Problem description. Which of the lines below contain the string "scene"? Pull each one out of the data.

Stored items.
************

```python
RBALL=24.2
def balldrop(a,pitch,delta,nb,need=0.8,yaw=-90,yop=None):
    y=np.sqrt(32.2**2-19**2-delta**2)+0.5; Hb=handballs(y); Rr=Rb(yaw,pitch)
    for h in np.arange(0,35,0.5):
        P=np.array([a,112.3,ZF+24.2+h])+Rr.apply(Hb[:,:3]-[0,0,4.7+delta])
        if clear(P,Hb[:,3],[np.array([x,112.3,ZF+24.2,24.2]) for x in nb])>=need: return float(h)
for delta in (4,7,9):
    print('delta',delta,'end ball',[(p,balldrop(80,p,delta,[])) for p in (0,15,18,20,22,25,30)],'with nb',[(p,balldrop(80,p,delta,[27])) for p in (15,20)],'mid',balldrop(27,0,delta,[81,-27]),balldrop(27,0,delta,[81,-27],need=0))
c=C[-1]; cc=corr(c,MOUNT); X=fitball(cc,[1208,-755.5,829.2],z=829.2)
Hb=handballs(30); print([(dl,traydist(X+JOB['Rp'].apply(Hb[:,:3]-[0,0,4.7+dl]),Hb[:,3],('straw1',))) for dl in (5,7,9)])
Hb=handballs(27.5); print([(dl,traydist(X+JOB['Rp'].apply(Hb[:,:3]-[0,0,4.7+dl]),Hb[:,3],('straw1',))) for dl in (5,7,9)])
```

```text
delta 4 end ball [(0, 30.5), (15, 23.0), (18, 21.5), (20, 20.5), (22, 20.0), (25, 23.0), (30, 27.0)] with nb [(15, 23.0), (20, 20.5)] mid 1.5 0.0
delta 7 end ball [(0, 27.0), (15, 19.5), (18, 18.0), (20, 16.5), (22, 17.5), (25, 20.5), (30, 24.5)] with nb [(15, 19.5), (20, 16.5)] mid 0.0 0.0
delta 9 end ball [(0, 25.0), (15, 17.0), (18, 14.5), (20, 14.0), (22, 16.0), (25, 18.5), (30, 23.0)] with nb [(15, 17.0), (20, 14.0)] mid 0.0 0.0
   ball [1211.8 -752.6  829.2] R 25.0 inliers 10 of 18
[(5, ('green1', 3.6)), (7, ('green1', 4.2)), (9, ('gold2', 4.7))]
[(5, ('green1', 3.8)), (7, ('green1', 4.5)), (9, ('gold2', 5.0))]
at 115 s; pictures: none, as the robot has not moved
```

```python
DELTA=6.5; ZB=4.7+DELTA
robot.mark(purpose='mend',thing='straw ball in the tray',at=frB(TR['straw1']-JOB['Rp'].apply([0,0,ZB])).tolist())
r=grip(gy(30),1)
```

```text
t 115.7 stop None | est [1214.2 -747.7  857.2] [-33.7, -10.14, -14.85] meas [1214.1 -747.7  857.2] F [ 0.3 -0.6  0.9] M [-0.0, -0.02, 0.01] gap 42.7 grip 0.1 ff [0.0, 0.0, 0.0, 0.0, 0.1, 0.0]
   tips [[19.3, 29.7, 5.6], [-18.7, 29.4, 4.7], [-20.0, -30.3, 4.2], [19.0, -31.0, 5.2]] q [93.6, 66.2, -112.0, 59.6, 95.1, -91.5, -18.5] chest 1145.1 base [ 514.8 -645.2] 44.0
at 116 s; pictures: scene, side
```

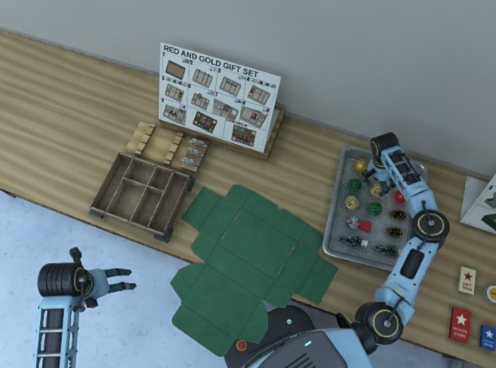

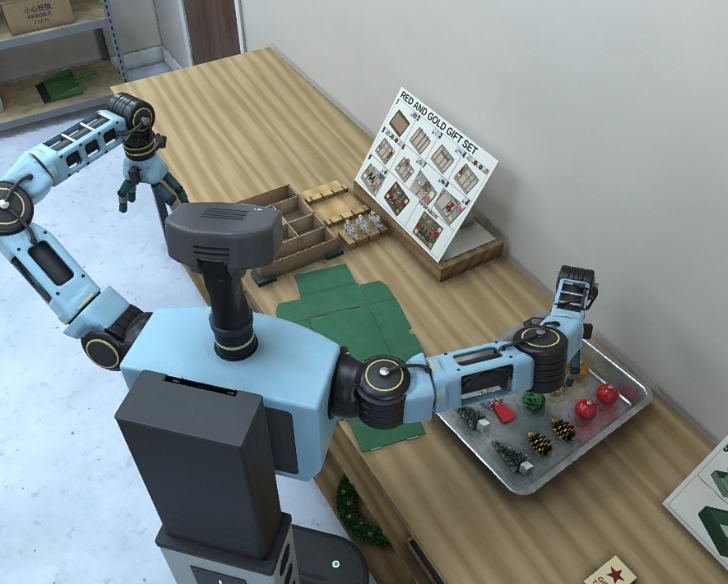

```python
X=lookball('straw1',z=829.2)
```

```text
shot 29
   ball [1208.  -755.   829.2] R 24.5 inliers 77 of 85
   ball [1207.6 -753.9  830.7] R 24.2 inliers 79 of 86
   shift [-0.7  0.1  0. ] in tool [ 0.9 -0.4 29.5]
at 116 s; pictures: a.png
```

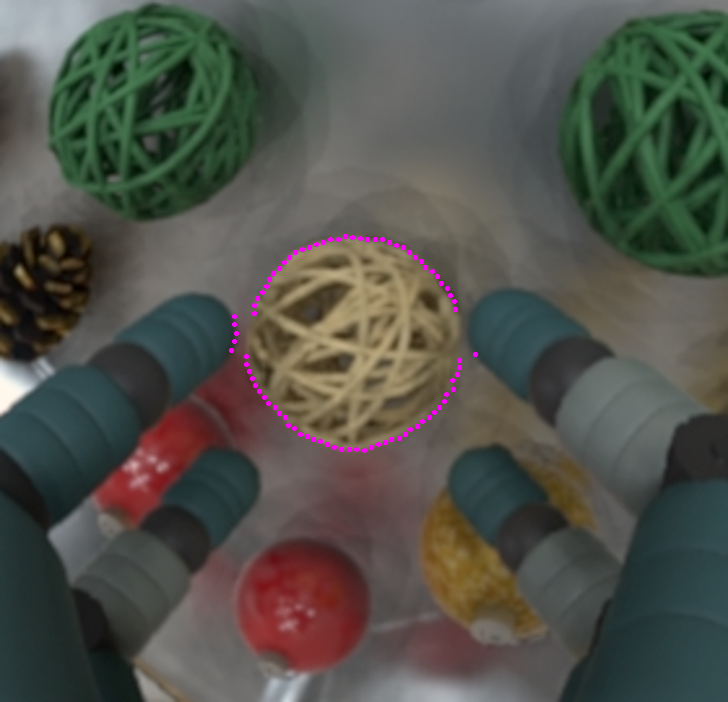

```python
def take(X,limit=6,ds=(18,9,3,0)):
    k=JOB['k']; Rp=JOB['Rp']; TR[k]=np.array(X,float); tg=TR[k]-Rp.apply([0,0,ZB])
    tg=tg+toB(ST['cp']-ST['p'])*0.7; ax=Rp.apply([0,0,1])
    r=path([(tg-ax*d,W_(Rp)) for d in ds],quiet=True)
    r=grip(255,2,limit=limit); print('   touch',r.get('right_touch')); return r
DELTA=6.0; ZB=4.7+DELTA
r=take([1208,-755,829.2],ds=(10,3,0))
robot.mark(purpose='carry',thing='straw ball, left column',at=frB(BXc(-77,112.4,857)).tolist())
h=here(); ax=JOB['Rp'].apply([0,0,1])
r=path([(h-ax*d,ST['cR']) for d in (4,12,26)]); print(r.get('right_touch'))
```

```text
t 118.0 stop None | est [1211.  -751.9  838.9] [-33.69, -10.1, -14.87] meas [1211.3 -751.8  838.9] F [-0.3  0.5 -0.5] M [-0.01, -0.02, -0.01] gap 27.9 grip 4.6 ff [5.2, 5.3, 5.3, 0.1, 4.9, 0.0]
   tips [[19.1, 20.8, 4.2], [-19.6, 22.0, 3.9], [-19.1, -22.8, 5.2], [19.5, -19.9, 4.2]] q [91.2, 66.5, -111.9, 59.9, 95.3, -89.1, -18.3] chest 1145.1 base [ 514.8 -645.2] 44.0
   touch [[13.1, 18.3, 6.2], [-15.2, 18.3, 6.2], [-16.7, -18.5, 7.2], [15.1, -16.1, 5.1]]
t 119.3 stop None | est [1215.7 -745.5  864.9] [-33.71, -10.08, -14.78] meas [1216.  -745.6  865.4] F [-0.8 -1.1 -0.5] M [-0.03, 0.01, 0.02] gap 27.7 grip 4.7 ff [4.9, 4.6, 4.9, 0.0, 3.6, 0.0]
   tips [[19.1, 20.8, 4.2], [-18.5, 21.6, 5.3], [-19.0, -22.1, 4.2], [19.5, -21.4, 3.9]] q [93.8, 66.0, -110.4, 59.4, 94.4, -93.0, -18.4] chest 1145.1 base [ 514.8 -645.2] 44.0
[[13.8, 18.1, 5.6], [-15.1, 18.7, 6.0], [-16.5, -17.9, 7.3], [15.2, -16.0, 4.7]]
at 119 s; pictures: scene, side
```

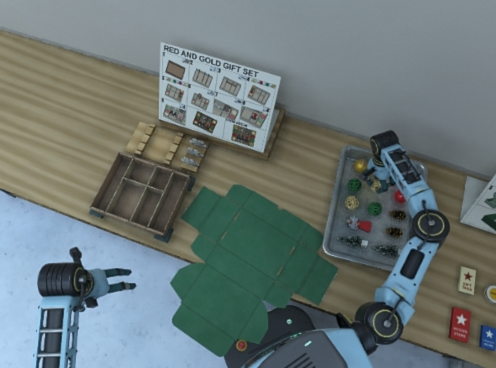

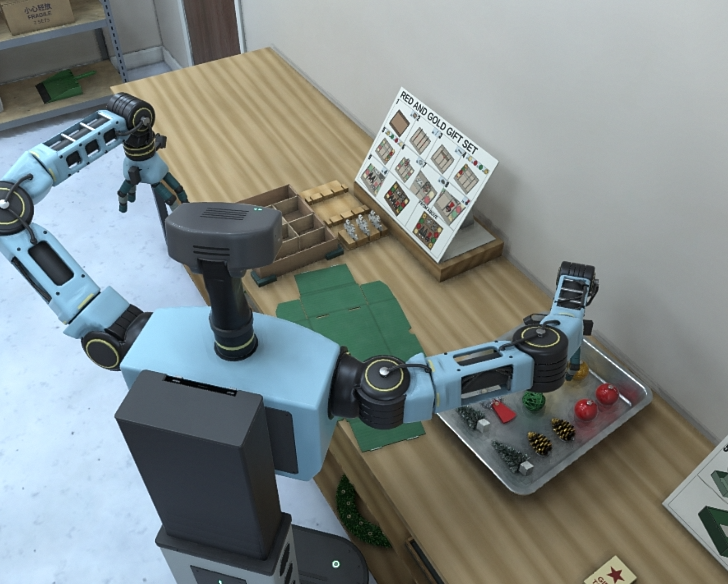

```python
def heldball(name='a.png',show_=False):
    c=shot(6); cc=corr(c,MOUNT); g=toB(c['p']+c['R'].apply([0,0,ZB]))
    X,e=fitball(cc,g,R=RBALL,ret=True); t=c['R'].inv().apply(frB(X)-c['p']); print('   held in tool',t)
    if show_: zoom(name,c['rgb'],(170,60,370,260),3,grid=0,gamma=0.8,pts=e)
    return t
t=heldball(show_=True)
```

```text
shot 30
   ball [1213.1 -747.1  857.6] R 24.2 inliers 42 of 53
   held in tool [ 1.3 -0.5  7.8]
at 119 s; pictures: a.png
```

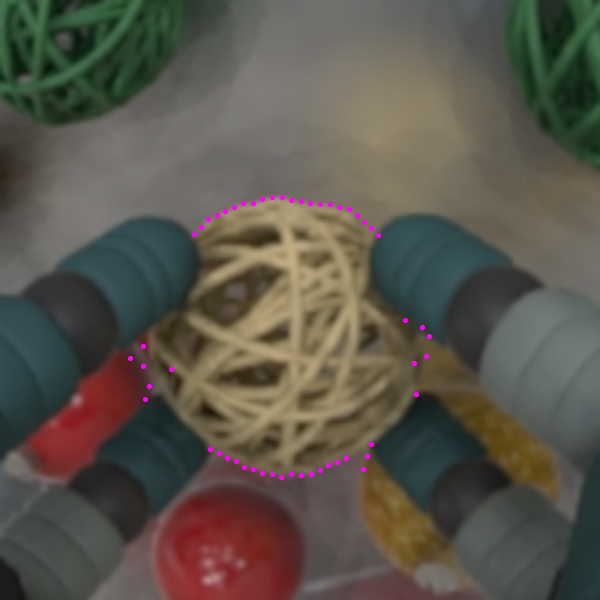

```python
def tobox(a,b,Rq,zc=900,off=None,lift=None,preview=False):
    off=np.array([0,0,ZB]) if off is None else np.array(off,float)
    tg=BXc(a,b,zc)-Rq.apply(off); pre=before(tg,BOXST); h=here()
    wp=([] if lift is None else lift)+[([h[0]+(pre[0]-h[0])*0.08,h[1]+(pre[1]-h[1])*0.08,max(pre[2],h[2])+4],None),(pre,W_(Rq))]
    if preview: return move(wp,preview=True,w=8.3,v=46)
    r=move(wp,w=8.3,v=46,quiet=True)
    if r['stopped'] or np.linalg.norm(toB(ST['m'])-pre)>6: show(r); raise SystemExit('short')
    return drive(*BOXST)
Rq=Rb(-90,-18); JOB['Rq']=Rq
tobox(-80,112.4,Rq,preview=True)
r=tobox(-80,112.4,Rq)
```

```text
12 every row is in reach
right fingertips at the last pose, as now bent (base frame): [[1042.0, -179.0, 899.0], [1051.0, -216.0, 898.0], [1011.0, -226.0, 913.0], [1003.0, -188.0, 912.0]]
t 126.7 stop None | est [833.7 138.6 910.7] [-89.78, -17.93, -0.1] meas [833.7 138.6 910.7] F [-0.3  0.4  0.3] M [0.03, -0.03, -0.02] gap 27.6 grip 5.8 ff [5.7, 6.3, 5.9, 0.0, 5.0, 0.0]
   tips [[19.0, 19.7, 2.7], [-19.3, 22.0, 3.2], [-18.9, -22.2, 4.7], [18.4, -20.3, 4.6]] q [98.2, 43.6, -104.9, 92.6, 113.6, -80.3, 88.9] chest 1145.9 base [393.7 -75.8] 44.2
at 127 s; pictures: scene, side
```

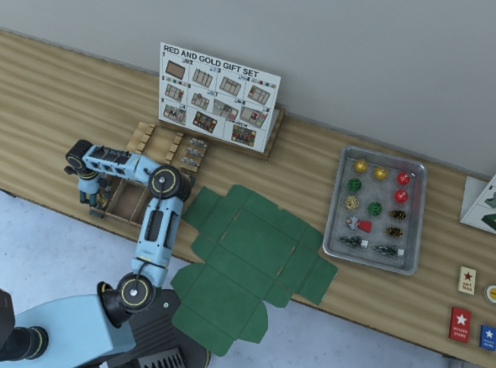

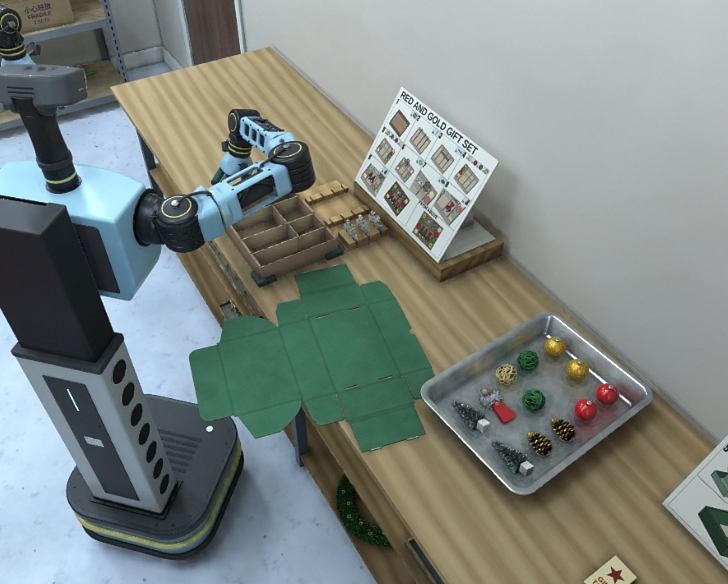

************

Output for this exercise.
at 116 s; pictures: scene, side
at 119 s; pictures: scene, side
at 127 s; pictures: scene, side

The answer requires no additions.